Over the last 30 years, Japan has fallen steadily behind in global relevance, while China has ascended to become the Asian superpower. When I first joined the workforce in the late 1990s, in the aftermath of the bursting of the asset price bubble, I witnessed firsthand the collective psyche of Japan, Inc. as it cycled through the five stages of grief -- starting with denial, followed by anger, bargaining, and depression. Having lost its status as the post-World War II economic wunderkind, only now do Japan's corporate leaders seem to be reaching the final stage of grief, acceptance.

This does not mean, however, that Japanese businesses should be considered has-beens. Seeking growth outside a shrinking domestic market, many of Japan's larger companies now have a global footprint. Their stakeholders, including customers, suppliers, and shareholders, are truly international. The only part of the corporate structure that has been stubborn to admit outsiders is the C-suite.

Compared to insiders, who can harness all their inside knowledge to guide a company into the future, outside executives can bring fresh air. Especially if non-Japanese, outside executives' global vision can often complement a detail-obsessed Japanese mentality. When combined with forceful top-down decisions, this approach can dramatically enhance a company's competitiveness, at least in theory. With top management seats reserved for homegrown talent well into this century, those prized positions represented the crowning glory of a successful career within the seniority-based system.

But the signs of a thaw are growing. Japanese executives today who are just entering upper management ranks are in their early 50s, meaning that they have spent their entire career in the so-called lost three decades. It is easier for them than the generations before them to question the virtue of Japan's insular management system. This humility is not a weakness. Companies should look at the world of professional sports where Japan's rugby team, currently ranked ninth in the world, only began its ascent after inviting A-level coaches from abroad.

At a few prestigious Japanese companies, such as Shiseido or LIXIL Group, there are CEOs who are still Japanese but at least were recruited from outside the company. And it is not uncommon to appoint locals to lead overseas subsidiaries.

A good example is Takeda Pharmaceutical, which promoted former GlaxoSmithKline executive Christopher Weber from Chief Operating Officer to CEO in 2015. Now, 14 out of 18 Takeda executives are non-Japanese. With its 2019 takeover of Shire, Takeda solidified its position as a global pharmaceutical player.

Takeda Pharmaceutical president and CEO Christophe Weber, pictured in July 2018: outside executives can bring fresh air.   © Reuters

Make no mistake, there are special challenges with bringing in outside -- especially foreign -- talent into the top ranks of a Japanese corporation. Firstly, Japanese CEOs on average are underpaid compared to their Western counterparts. According to 2020 research by Willis Towers Watson, Japanese large company CEOs earn less than half in total compared to their European, let alone American peers.

Secondly, Japanese management's tribal nature is difficult for an outsider to break into. Japan prioritizes cultural understanding as a prerequisite for its leaders. The ability to speak Japanese, literally and culturally, is important, and not having the language is a major handicap for external executives.
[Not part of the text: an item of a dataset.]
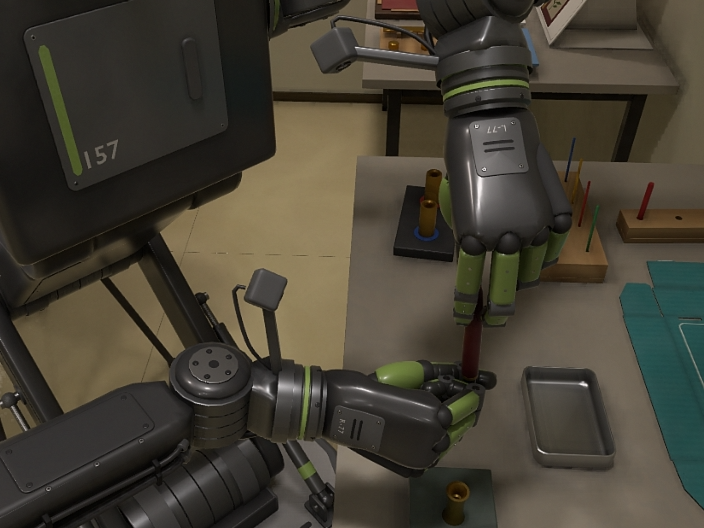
Still, these issues are not insurmountable. Takeda, for example, moved with extraordinary speed when it decided to promote an outsider. Once people here fully accept that we are far removed from the era when a seniority-based path to the top was considered the global best practice, it is only a small step to conclude that casting the net as wide as possible for CEO candidates, Japanese or non-Japanese, in-house or external, makes the most sense. As we know from our personal experiences, acceptance, the final stage of loss and grief, can be a hopeful one.

The views reflected in this article are the views of the author and do not necessarily reflect the views of the global EY organization or its member firms.